Baby possums squirmed and squealed in a nest of splinters and pulp. They curled into big Cs like overcooked prawns. Wispy fur-covered pink bodies. Solid black eyes slit open. Teeth and claws had just begun to point, curve. I reached to pick one up, but Mama Possum punched dingy paws into hardwood floor, bristled fur into rows of white needles, and bared tiny, arrowhead teeth — this possum wasn’t playing possum at all.

I stomped, swatted a broom at her, told her to get the hell out, but she didn’t startle, she didn’t jump. She just wasn’t going to be intimidated by a stumpy, nine-year-old kid who couldn’t fall asleep without the television’s cold, blue glow.

Image: Southeast Missouri State University Press. (Purchase.)

Gremlins thrive in darkness. One light bulb blinks out and then — SCRUNCH! A scaly hand is squeezing your throat, and all you can do is gurgle help — at least that’s what my older sister Danielle had told me. We called her Yell for short, cuz that’s all she ever did.

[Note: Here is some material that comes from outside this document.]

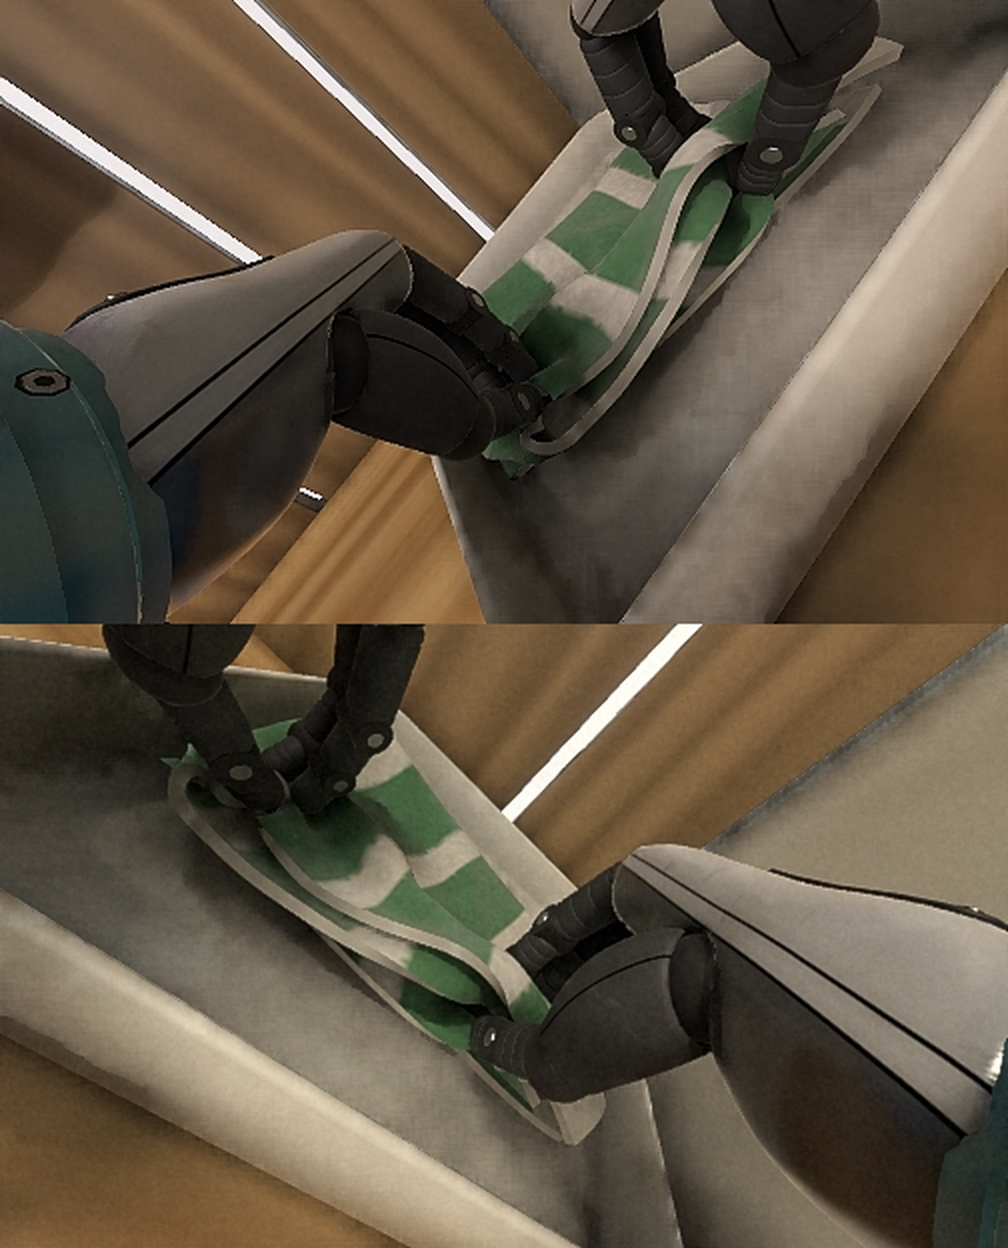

Mama Possum strutted around the attic, like she owned it, only leased it for the winter months, her fat tail swishing behind her like a length of coil. I ran to tell Mom about the possum and found her in the kitchen stroking a hot comb through Yell’s hair. Mom yanked it from nappy and matted to straight and silken. Smoke rolled off Yell’s scalp. This heavy, funky smell underscored the death of something delicate. I heard brambly snags ripping from all the way across the room. But Yell didn’t fuss or fidget. She just worked a red crayon in a tattered old Care Bear coloring book, her face smooth as creamy peanut butter.

“Hey y’all, there’s a big, fat, ugly possum up in the attic,” I announced. “We gonna call an exterminator to poison that thing?”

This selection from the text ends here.